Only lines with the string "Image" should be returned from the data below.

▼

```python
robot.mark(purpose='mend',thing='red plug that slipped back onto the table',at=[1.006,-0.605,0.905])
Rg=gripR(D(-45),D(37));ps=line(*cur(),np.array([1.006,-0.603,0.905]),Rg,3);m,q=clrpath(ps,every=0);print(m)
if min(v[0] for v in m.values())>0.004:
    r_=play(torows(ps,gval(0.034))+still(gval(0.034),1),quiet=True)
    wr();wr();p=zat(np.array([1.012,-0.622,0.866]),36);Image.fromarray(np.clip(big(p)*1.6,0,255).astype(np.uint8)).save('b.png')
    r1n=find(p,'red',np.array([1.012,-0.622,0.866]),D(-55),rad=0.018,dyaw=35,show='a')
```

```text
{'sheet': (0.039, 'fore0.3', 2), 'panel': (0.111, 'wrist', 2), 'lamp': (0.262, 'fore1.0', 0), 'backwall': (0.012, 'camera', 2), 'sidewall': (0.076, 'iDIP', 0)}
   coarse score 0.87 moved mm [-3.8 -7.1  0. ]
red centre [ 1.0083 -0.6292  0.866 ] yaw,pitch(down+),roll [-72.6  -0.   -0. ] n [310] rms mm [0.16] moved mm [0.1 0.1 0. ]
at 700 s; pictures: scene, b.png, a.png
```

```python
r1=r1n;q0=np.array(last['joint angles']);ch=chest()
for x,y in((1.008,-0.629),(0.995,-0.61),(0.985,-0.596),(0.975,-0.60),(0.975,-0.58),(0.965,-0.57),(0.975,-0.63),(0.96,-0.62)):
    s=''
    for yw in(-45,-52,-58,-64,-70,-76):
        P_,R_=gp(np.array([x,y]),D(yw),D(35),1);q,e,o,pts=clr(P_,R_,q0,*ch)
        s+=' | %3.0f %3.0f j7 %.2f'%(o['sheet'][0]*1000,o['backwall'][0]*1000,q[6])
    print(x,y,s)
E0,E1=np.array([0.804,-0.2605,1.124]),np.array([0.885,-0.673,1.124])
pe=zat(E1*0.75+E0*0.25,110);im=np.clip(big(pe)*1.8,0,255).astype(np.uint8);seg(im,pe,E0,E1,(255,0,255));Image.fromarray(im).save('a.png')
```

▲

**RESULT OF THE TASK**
    wr();wr();p=zat(np.array([1.012,-0.622,0.866]),36);Image.fromarray(np.clip(big(p)*1.6,0,255).astype(np.uint8)).save('b.png')
pe=zat(E1*0.75+E0*0.25,110);im=np.clip(big(pe)*1.8,0,255).astype(np.uint8);seg(im,pe,E0,E1,(255,0,255));Image.fromarray(im).save('a.png')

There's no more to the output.